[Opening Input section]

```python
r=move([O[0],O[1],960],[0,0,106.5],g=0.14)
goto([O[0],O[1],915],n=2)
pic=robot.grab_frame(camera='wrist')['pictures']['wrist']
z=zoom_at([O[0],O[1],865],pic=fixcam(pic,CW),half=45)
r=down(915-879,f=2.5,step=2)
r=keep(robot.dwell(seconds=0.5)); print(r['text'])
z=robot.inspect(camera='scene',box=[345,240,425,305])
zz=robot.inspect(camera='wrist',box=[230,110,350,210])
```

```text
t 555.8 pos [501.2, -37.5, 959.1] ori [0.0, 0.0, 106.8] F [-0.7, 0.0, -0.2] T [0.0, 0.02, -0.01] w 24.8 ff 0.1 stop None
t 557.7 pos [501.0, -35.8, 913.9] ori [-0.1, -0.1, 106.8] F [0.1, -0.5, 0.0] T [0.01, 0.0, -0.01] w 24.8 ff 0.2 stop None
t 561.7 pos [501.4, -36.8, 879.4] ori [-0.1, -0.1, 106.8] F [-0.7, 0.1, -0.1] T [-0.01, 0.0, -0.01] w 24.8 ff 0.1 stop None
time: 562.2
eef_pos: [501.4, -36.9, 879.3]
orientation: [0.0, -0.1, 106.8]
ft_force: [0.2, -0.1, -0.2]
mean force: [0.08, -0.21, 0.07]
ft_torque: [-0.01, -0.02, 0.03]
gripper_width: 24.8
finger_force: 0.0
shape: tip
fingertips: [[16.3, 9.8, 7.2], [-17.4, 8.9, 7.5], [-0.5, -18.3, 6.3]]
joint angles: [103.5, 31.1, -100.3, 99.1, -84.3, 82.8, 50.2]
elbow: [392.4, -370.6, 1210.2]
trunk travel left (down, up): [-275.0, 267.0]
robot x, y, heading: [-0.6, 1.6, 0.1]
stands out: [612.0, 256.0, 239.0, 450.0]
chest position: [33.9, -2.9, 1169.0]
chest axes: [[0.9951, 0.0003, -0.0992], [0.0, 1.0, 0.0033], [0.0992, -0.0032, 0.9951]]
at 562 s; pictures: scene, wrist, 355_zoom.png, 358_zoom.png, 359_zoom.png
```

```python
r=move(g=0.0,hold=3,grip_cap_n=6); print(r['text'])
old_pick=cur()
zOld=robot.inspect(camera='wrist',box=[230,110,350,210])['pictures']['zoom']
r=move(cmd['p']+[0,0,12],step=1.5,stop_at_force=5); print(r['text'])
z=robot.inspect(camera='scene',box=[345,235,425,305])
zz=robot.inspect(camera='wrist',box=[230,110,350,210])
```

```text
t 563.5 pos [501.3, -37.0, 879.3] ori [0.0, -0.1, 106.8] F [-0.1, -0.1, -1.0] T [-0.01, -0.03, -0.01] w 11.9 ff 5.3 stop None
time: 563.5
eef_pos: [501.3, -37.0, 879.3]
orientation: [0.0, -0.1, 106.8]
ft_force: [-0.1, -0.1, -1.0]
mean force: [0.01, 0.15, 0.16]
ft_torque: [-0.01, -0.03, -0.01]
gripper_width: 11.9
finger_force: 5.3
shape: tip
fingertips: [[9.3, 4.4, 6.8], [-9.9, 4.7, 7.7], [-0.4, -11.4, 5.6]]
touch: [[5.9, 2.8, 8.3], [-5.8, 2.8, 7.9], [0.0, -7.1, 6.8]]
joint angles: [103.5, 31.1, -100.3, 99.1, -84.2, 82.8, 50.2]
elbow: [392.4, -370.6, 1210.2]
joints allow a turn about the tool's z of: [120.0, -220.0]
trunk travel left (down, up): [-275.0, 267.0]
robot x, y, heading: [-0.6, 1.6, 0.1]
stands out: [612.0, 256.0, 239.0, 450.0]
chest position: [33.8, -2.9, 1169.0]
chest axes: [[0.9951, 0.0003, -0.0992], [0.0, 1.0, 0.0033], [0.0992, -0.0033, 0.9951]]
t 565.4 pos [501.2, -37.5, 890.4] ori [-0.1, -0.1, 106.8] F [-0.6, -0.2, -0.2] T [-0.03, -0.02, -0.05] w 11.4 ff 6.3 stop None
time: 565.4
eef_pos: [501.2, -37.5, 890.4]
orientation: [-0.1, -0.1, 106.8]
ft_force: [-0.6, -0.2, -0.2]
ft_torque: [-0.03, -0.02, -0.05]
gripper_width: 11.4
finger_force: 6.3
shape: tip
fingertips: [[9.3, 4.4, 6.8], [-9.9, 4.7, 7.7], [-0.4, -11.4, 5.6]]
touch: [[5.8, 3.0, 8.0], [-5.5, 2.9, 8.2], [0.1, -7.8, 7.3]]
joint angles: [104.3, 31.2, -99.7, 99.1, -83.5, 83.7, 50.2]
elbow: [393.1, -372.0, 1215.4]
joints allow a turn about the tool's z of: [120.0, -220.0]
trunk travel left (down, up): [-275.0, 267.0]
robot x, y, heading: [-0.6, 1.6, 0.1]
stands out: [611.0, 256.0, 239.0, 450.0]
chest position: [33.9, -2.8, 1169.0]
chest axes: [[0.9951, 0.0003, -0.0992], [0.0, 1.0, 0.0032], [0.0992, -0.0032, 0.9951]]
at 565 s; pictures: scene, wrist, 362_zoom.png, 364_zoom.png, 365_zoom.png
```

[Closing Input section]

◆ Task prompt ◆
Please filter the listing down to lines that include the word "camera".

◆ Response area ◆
pic=robot.grab_frame(camera='wrist')['pictures']['wrist']
z=robot.inspect(camera='scene',box=[345,240,425,305])
zz=robot.inspect(camera='wrist',box=[230,110,350,210])
zOld=robot.inspect(camera='wrist',box=[230,110,350,210])['pictures']['zoom']
z=robot.inspect(camera='scene',box=[345,235,425,305])
zz=robot.inspect(camera='wrist',box=[230,110,350,210])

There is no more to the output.